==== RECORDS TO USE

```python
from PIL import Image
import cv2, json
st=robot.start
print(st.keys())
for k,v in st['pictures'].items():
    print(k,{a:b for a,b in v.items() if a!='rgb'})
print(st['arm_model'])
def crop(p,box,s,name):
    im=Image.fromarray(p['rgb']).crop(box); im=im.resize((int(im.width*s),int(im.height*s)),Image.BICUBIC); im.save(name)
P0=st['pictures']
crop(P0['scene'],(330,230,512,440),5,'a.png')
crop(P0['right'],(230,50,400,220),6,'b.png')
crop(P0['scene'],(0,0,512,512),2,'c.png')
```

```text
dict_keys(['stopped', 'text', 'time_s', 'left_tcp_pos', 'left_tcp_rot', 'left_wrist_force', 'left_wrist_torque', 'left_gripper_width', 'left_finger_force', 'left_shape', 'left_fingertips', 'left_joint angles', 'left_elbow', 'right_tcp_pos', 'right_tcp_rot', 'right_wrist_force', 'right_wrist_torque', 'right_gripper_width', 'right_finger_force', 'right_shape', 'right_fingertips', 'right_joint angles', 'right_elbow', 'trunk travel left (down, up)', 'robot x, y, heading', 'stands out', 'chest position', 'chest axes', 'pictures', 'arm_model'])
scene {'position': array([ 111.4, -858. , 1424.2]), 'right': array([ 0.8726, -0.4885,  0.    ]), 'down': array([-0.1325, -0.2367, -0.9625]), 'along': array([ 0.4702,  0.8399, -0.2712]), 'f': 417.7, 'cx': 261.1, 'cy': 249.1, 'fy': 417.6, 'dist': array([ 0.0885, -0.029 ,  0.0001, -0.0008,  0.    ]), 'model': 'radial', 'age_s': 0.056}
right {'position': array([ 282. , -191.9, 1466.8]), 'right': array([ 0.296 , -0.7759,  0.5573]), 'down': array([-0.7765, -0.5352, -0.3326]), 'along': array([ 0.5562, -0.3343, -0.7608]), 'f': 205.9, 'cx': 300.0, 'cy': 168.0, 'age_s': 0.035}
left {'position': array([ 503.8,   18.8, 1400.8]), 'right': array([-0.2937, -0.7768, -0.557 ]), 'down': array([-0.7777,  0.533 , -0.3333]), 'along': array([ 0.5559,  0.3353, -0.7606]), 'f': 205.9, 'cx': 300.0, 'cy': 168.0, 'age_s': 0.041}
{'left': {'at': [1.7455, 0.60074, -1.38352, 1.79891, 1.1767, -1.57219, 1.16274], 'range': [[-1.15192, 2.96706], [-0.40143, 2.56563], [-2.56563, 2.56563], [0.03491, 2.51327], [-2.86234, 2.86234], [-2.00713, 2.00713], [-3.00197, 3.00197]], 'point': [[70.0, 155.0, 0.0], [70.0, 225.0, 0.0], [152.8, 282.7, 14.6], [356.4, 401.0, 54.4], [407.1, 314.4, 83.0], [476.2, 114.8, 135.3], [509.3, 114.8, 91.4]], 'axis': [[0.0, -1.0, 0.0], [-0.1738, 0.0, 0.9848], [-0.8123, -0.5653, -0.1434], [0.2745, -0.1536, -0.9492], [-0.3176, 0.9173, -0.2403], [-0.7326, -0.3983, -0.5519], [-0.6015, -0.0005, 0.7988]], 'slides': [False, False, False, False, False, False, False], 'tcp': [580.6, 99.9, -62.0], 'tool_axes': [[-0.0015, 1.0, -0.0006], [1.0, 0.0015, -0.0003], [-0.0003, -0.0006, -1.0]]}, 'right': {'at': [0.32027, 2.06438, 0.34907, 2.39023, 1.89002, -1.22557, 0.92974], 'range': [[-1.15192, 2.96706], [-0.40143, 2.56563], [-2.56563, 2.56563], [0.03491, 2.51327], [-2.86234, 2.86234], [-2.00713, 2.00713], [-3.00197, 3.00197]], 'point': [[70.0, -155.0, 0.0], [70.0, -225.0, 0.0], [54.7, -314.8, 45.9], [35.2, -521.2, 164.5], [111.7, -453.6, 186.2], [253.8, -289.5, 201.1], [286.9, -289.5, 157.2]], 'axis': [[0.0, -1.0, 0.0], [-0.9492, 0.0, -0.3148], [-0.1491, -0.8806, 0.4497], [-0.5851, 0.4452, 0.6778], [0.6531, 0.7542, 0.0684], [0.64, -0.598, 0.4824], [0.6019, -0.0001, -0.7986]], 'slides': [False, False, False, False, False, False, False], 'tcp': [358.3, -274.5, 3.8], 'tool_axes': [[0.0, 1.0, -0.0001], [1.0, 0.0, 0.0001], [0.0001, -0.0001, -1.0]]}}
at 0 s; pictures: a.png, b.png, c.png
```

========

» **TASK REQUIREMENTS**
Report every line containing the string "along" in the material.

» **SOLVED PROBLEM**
scene {'position': array([ 111.4, -858. , 1424.2]), 'right': array([ 0.8726, -0.4885,  0.    ]), 'down': array([-0.1325, -0.2367, -0.9625]), 'along': array([ 0.4702,  0.8399, -0.2712]), 'f': 417.7, 'cx': 261.1, 'cy': 249.1, 'fy': 417.6, 'dist': array([ 0.0885, -0.029 ,  0.0001, -0.0008,  0.    ]), 'model': 'radial', 'age_s': 0.056}
right {'position': array([ 282. , -191.9, 1466.8]), 'right': array([ 0.296 , -0.7759,  0.5573]), 'down': array([-0.7765, -0.5352, -0.3326]), 'along': array([ 0.5562, -0.3343, -0.7608]), 'f': 205.9, 'cx': 300.0, 'cy': 168.0, 'age_s': 0.035}
left {'position': array([ 503.8,   18.8, 1400.8]), 'right': array([-0.2937, -0.7768, -0.557 ]), 'down': array([-0.7777,  0.533 , -0.3333]), 'along': array([ 0.5559,  0.3353, -0.7606]), 'f': 205.9, 'cx': 300.0, 'cy': 168.0, 'age_s': 0.041}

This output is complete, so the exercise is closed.